Well It is a little bit. gaelic is a local language. it's not a trade language. if i want to speak german I'll learn standard german, not the swabian dialect. and someone learning to speak english will learn either standard english or amarican midlands english. can you imagine someone from germany, we'll say, learning to speak appalachian english ? it's a local dialect. what it does is it identifys the speaker with a certan geographical/cultural group. the german has no relationship with the appalachian culture and it would seem like he is trying to artificially endear himself to them. by the same token, i have no real relationship with the scots, so it somehow seems wrong for me to try to force my way into the culture. especially since the only real reason that i would speak it is that i have romanticized it into some form of arcane lore of my suposed 'Warrior forefathers of Alba, who drove out Richard Longshanks a la the profoundly inacurate-though-badass braveheart film' I was neither born nor raised there. what right do I have to their tongue? It'd be like me showing up in scotland saying, " hey, I'm an American who has nothing to do with you guys at all! but look, i know this cool trick, i can say some stuff the same way you do! Isn't that cool? Aren't I great? well! that should be enough, go ahead accept me into your group now.

so you see, I suffer from untraveled american syndrome. maybe I've just been trained to be ashamed of being american, I don't really know. but, this is what imigration does. it strips away all of the depth of culture and in America reduces everything to a shallow melting pot. all that is old and deep is cast aside as old-fassioned or passe, or it gets transmorgified before its roots can grow deep. I can turn to nothing that is really old, and I feel cheated and robbed.
 
A question for you and siobhan on this topic. Do I really have any right to learn your language? I'm American as all hell, and have no relationship to scotland or ireland aside from my great grandparents. I mean i think(although I'm not sure) that if someone from England/Ireland showed up in Greenville or Boone and started speaking in high southern like my grandmother or my great uncle I might think "why the hell is this fool speaking like that?" I personally hate the public use of it and only use it when I'm around my extended family on holidays.
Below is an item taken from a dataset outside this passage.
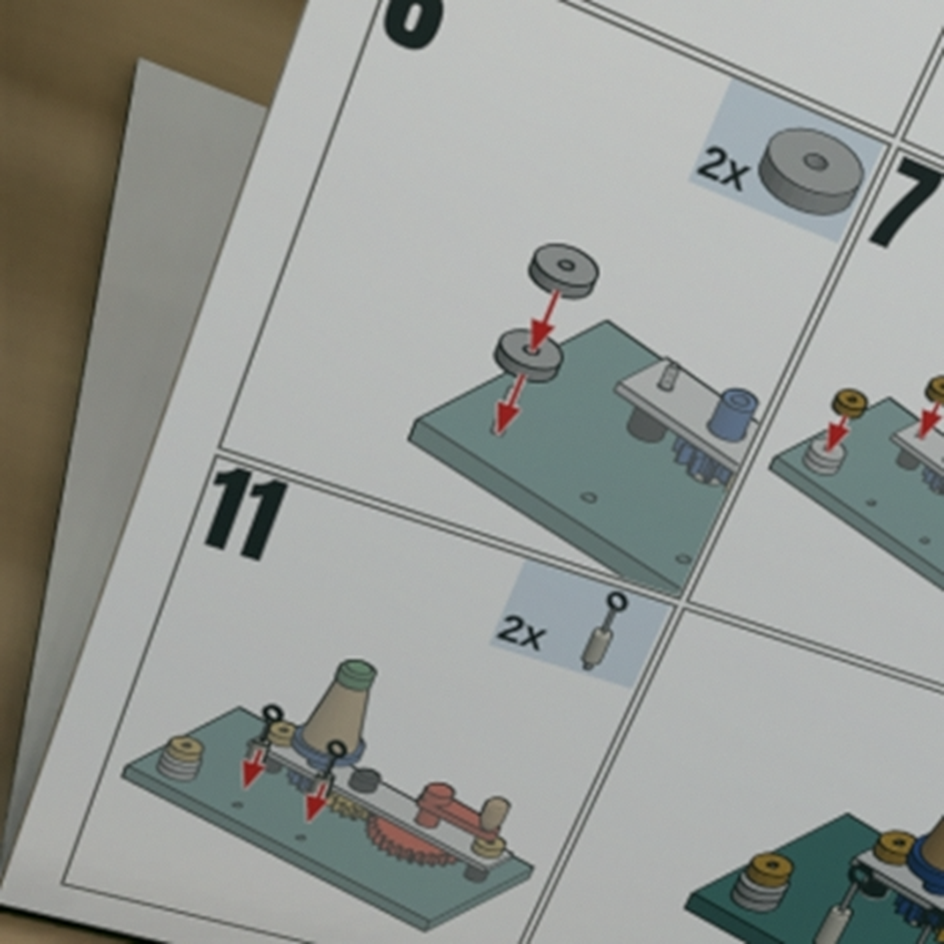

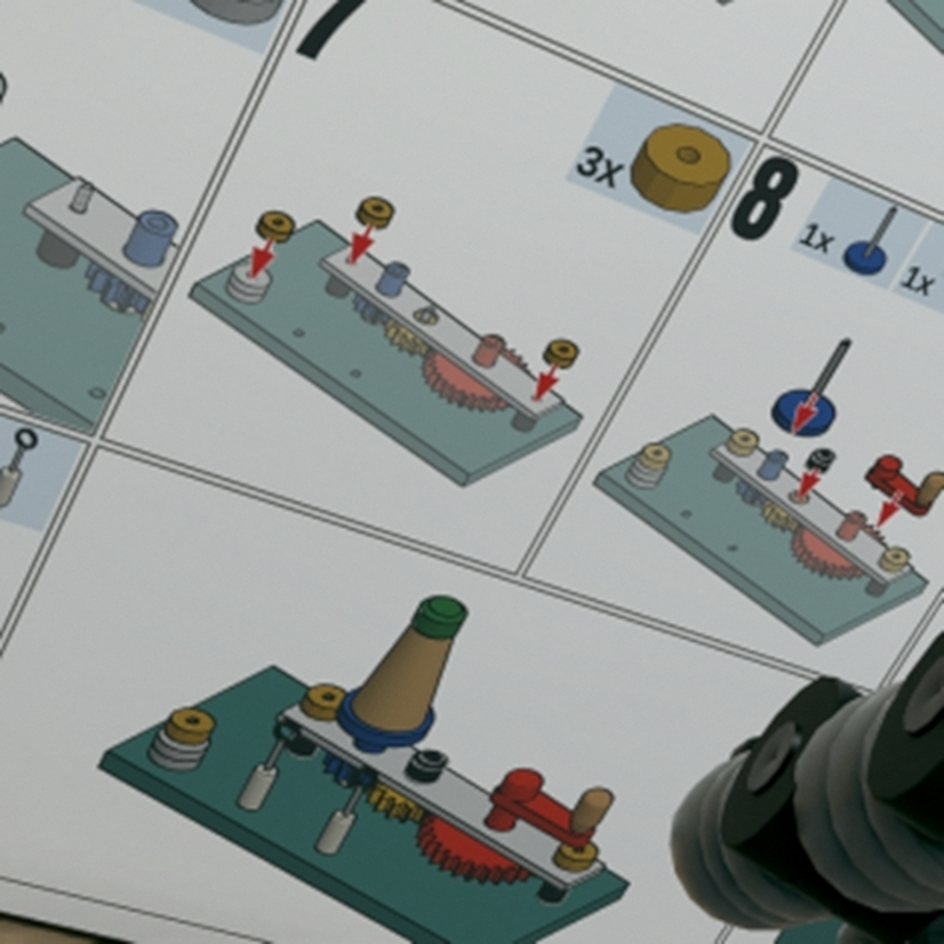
By 'our language' do you mean the Scottish dialect or Gaelic? By any means anyone has as much right at the next person, it's not like it's offensive, I like people being interested in the Scottish heritage/culture. I'd love to learn Gaelic but shit is complex and I suppose with "Scottish" the dialect changes from place to place. "Ye ken like?" isn't something you'd hear someone from Glasgow saying, although I still say it because I fucking adore it haha.
 
A question for you and siobhan on this topic. Do I really have any right to learn your language? I'm American as all hell, and have no relationship to scotland or ireland aside from my great grandparents. I mean i think(although I'm not sure) that if someone from England/Ireland showed up in Greenville or Boone and started speaking in high southern like my grandmother or my great uncle I might think "why the hell is this fool speaking like that?" I personally hate the public use of it and only use it when I'm around my extended family on holidays.

Honestly, I don't see why not

It's a bugger of a lanuage to learn though, but it may come in handy if you were ever to come to Scotalnd and tour the highlands where all the raod signs are in both Gaelic and English, but it sure would be fun saying "Hey I know what that says".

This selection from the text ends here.